Schools overcrowded, dangerous, ineffective.
Gangs.
Graffiti.
Blight, (broken windows, abandoned shopping carts, rusty old cars in front lawns, etc.)
It's happening in neighborhood after neighborhood in the US, formerly nice areas that are now too unsafe to walk through. Could God possibly approve of that? I can't imagine it. Yet it happens everywhere illegal immigration occurs.
Nothing will make me believe that God wants Christians to encourage and embrace illegal immigration. I believe that illegal immigration is a great curse on this country.
The king of Assyria brought people from Babylon, Cuthah, Avva, Hamath and Sepharvaim and settled them in the towns of Samaria to replace the Israelites. They took over Samaria and lived in its towns.Samaritans never completely assimilated into Israel:
They worshiped the LORD, but they also served their own gods in accordance with the customs of the nations from which they had been brought.Samaritans were a fifth column who sabotaged Israelites efforts to rebuilt their city and temple:To this day they persist in their former practices.
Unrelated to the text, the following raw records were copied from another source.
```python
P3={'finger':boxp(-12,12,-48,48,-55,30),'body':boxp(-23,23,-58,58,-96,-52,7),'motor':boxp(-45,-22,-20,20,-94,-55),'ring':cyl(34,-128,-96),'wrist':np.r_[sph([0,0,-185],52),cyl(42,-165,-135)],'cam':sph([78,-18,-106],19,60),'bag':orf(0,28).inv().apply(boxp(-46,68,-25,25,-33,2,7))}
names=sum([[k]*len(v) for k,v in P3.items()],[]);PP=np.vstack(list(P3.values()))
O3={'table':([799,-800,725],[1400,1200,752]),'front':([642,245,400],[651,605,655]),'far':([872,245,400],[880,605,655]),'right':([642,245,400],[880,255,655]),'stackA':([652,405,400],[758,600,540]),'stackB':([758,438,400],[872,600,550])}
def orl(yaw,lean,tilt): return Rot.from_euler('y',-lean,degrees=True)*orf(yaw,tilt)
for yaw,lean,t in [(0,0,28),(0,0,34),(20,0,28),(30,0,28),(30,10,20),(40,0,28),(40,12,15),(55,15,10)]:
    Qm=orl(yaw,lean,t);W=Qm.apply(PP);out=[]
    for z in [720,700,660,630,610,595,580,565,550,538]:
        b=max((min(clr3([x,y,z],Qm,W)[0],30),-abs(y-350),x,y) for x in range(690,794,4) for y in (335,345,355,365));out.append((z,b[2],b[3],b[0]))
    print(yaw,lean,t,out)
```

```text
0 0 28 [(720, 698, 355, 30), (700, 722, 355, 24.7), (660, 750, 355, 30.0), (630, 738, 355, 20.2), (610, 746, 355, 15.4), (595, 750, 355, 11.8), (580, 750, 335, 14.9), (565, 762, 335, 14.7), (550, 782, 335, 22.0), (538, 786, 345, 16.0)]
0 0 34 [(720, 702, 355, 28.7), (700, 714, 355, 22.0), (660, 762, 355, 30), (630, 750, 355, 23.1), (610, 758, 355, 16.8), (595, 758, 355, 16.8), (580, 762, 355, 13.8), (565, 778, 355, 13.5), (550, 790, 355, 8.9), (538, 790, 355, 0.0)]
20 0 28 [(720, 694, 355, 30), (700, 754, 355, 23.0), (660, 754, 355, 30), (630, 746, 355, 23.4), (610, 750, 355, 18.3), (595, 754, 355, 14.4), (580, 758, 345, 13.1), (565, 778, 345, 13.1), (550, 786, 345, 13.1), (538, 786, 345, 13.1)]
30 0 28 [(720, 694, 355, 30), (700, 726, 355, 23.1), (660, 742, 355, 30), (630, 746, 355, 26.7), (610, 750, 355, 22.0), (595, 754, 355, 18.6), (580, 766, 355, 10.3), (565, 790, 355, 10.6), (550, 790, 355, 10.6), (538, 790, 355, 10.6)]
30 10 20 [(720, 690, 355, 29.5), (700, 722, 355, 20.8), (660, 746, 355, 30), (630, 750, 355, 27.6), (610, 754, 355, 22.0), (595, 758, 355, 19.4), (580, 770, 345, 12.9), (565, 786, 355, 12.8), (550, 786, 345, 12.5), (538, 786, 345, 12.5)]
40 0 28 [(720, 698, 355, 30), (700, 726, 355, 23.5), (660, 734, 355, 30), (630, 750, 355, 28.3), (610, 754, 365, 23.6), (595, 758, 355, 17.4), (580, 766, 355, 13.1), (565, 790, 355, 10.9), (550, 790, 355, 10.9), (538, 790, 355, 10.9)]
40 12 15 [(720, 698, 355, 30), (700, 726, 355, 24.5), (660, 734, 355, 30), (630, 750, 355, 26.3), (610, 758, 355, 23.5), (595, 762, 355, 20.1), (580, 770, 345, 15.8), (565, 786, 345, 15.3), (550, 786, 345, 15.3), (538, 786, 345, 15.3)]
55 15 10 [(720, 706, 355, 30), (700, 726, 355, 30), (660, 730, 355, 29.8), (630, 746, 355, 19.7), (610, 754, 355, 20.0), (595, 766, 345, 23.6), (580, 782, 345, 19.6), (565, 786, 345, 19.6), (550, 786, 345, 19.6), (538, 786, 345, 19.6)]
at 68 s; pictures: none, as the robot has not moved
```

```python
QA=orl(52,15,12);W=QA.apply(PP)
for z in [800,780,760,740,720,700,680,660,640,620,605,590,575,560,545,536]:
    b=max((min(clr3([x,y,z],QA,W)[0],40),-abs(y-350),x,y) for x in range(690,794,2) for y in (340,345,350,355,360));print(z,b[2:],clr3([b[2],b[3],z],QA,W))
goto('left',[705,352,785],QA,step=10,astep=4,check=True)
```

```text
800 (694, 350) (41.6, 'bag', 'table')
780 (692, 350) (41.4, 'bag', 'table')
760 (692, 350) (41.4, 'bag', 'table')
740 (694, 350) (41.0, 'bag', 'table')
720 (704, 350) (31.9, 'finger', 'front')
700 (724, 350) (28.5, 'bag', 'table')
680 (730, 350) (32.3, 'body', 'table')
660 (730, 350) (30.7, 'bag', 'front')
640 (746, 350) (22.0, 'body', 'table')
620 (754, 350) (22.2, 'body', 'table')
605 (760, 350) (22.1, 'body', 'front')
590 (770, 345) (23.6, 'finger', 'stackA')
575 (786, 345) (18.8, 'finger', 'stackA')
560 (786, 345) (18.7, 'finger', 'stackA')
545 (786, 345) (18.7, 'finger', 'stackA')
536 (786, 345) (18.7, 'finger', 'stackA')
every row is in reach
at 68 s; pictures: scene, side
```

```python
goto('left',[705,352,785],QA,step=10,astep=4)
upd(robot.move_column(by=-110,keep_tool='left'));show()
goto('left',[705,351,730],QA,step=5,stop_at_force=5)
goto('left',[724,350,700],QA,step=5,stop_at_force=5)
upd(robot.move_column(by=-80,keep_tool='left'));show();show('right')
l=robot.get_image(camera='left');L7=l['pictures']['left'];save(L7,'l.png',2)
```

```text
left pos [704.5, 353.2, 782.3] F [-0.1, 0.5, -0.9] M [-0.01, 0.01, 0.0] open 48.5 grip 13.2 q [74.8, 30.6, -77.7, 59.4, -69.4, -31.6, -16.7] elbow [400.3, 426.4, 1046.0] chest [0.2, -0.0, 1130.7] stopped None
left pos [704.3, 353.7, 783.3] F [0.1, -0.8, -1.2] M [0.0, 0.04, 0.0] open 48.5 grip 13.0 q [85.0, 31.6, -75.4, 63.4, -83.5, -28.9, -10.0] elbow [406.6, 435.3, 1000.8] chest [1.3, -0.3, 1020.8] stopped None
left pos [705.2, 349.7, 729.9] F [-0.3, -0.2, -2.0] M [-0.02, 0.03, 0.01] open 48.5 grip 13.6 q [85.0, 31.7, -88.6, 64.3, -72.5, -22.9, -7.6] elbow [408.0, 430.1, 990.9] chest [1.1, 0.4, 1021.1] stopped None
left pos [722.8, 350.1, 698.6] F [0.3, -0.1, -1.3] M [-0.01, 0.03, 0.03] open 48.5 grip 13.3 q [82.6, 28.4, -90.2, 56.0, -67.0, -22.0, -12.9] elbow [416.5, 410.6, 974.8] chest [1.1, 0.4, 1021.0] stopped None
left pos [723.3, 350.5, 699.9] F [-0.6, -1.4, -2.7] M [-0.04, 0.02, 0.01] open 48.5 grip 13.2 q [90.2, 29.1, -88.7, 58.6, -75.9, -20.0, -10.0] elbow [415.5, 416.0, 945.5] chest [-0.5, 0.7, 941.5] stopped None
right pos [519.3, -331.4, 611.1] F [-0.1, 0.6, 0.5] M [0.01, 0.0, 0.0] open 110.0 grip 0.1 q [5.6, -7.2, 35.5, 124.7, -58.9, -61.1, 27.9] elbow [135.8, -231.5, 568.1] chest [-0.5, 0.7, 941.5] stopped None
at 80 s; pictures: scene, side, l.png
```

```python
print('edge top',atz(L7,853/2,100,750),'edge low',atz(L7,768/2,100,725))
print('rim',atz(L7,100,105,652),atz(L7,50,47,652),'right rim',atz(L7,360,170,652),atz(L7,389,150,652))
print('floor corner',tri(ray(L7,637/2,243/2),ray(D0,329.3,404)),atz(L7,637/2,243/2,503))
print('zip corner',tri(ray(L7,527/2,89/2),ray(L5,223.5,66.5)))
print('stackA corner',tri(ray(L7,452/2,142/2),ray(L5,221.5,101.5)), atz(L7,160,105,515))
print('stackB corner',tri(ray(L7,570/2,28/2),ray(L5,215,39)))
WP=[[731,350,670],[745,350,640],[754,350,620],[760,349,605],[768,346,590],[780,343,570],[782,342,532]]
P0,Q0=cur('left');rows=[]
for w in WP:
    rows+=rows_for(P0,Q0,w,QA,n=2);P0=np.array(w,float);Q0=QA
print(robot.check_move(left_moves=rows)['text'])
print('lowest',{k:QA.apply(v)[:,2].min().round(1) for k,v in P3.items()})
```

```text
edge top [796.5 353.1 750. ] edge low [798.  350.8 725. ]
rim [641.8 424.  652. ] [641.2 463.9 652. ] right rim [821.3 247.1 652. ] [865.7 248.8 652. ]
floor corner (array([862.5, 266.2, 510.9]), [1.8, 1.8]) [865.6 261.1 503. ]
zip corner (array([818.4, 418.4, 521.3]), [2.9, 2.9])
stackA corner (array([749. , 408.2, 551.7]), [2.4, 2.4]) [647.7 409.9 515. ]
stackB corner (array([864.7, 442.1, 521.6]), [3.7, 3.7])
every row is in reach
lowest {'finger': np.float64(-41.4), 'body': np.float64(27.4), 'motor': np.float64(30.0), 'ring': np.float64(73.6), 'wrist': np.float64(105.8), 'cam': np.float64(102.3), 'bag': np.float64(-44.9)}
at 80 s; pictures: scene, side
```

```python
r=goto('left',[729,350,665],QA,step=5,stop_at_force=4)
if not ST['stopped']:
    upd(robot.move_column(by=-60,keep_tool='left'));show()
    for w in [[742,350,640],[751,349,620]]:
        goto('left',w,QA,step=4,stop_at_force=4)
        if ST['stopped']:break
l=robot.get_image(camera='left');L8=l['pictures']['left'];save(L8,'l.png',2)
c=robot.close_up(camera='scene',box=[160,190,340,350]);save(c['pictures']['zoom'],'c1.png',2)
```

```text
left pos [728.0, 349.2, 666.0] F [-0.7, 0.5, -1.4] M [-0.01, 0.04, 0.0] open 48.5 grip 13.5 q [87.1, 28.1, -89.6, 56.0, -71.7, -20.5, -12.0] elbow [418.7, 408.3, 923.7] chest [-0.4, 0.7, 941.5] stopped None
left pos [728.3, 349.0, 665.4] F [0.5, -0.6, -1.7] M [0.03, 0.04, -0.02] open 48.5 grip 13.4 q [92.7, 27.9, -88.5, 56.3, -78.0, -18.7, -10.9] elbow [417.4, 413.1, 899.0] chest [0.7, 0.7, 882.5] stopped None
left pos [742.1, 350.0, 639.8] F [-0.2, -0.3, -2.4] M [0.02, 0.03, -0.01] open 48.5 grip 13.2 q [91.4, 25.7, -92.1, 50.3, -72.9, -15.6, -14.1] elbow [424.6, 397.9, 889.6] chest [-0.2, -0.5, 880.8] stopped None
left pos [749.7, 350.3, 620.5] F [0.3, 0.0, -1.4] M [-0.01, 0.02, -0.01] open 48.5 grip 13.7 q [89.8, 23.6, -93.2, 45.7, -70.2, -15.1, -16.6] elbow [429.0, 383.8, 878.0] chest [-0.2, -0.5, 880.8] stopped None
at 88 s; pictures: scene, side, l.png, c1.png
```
They neither worship the LORD nor adhere to the decrees and ordinances, the laws and commands that the LORD gave the descendants of Jacob, whom he named Israel.
Then the peoples around them set out to discourage the people of Judah and make them afraid to go on building.Samaritans wrote a letter falsely accusing the Jews of sedition :They hired counselors to work against them and frustrate their plans during the entire reign of Cyrus king of Persia and down to the reign of Darius king of Persia. Ezra 20: 3,4
The king sent this reply:To Rehum the commanding officer, Shimshai the secretary and the rest of their associates living in Samaria and elsewhere in Trans-Euphrates:
Greetings.
The letter you sent us has been read and translated in my presence. 19 I issued an order and a search was made, and it was found that this city has a long history of revolt against kings and has been a place of rebellion and sedition.